United States District Court, W.D. Washington, Tacoma

April 29, 2014

CAROLYN W. COLVIN, Acting Commissioner of the Social Security Administration, Defendant.


J. RICHARD CREATURA, Magistrate Judge.

This matter has been referred to United States Magistrate Judge J. Richard Creatura pursuant to 28 U.S.C. § 636(b)(1) and Local Magistrate Judge Rule MJR 4(a)(4), and as authorized by Mathews, Secretary of H.E.W. v. Weber, 423 U.S. 261, 271-72 (1976). This matter has been fully briefed ( see ECF Nos. 11, 12, 13).
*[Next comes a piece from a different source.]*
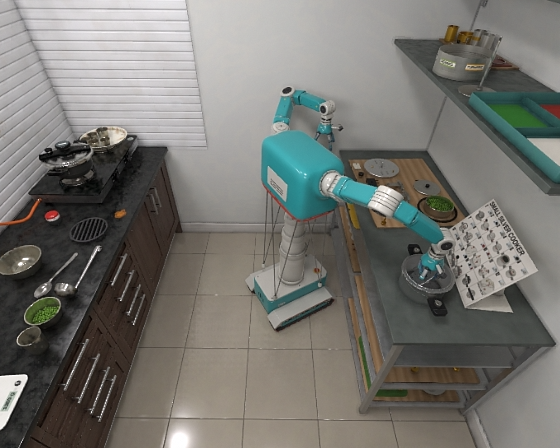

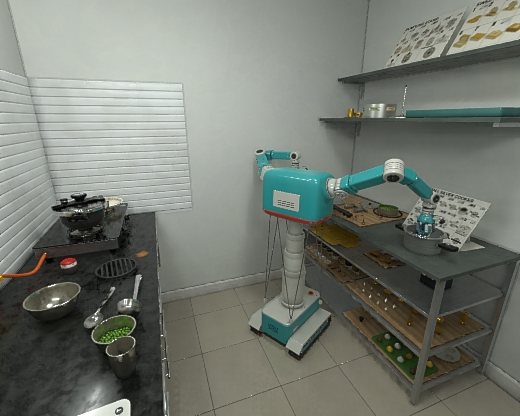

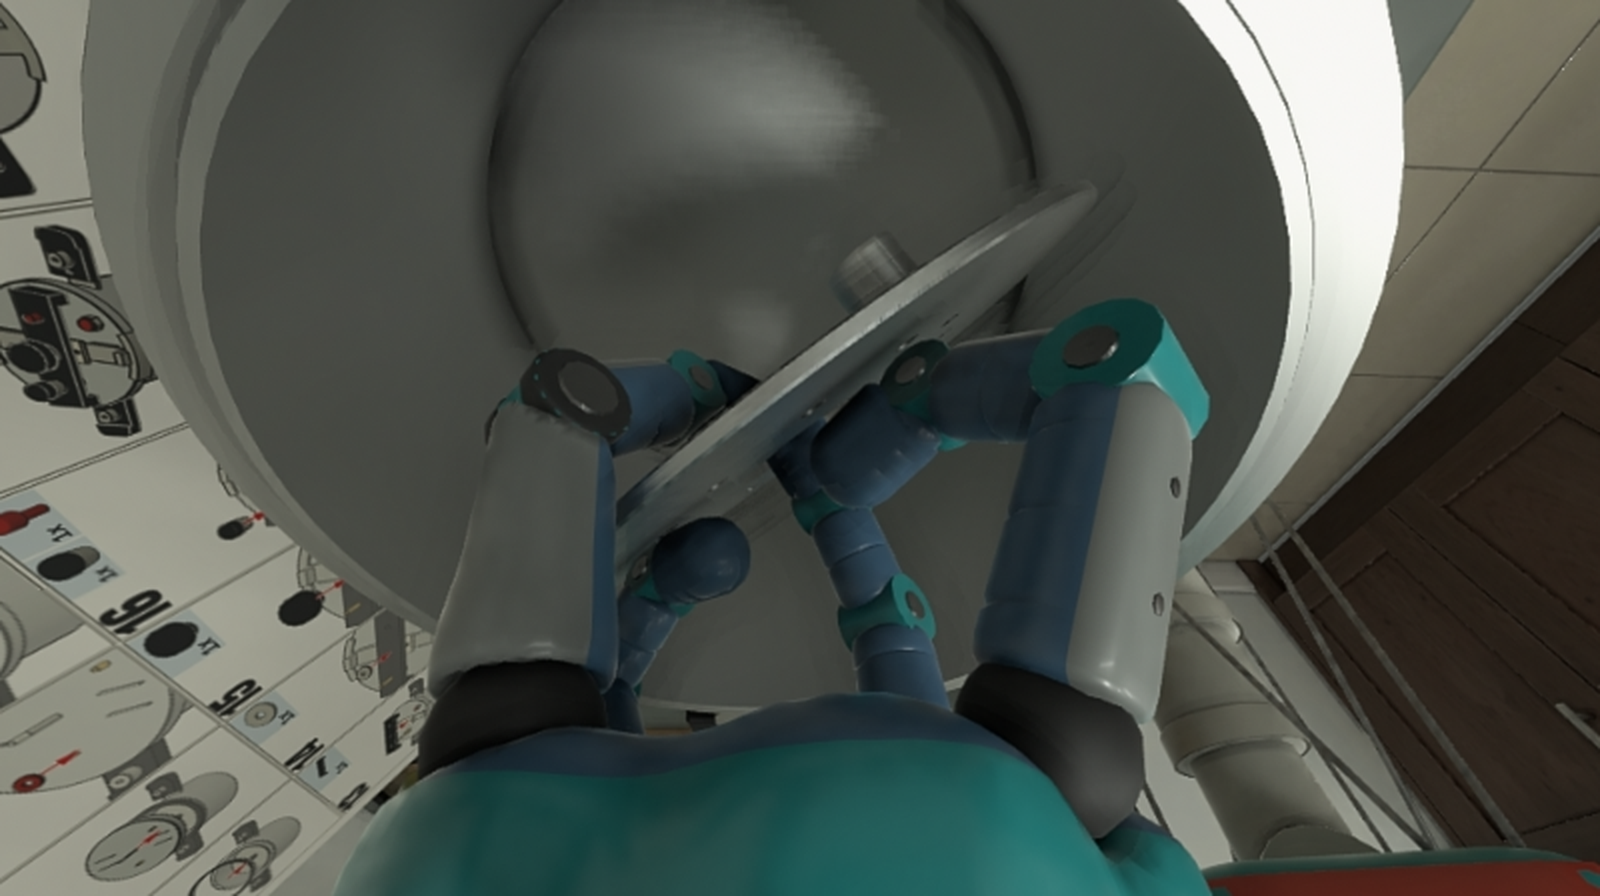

After considering and reviewing the record, the Court finds the ALJ failed to provide clear and convincing reasons for discounting the opinions of Kristi Breen Ph.D. and Rachelle C. Langhofer, Ph.D. Plaintiff's limitations from mental impairments require further evaluation.

Therefore, this matter should be reversed and remanded pursuant to sentence four of 42 U.S.C. § 405(g) to the Acting Commissioner for further consideration.


Plaintiff, CHRISTAL LYNN HAESEL, was born in 1972 and was 37 years old on the alleged date of disability onset of July 9, 2010 ( see Tr. 20, 183, 189). Plaintiff completed college and then completed a two year degree in culinary arts (Tr. 34-35). Plaintiff has work experience as an executive chef and in retail and preschool management (Tr. 20, 35, 205).

Plaintiff has at least the severe impairments of "post-traumatic stress disorder ("PTSD") and bipolar disorder (20 CFR 404.1520(c) and 416.920(c))" (Tr. 15).

At the time of the hearing, plaintiff was living in an apartment (Tr. 33).


On September 10, 2010, plaintiff filed an application for disability insurance ("DIB") benefits pursuant to 42 U.S.C. § 423 (Title II) and Supplemental Security Income ("SSI") benefits pursuant to 42 U.S.C. § 1382(a) (Title XVI) of the Social Security Act ( see Tr. 183-88, 189-90). The applications were denied initially and following reconsideration (Tr. 120-28). Plaintiff's requested hearing was held before Administrative Law Judge Rebekah Ross ("the ALJ") on September 12, 2011 ( see Tr. 27-69). On September 20, 2011, the ALJ issued a written decision in which the ALJ concluded that plaintiff was not disabled pursuant to the Social Security Act ( see Tr.10-26).

On May 2, 2013, the Appeals Council denied plaintiff's request for review, making the written decision by the ALJ the final agency decision subject to judicial review (Tr. 1-6). See 20 C.F.R. § 404.981. Plaintiff filed a complaint in this Court seeking judicial review of the ALJ's written decision in June, 2013 ( see ECF No. 1). Defendant filed the sealed administrative record regarding this matter ("Tr.") on September 4, 2013 ( see ECF Nos. 8, 9).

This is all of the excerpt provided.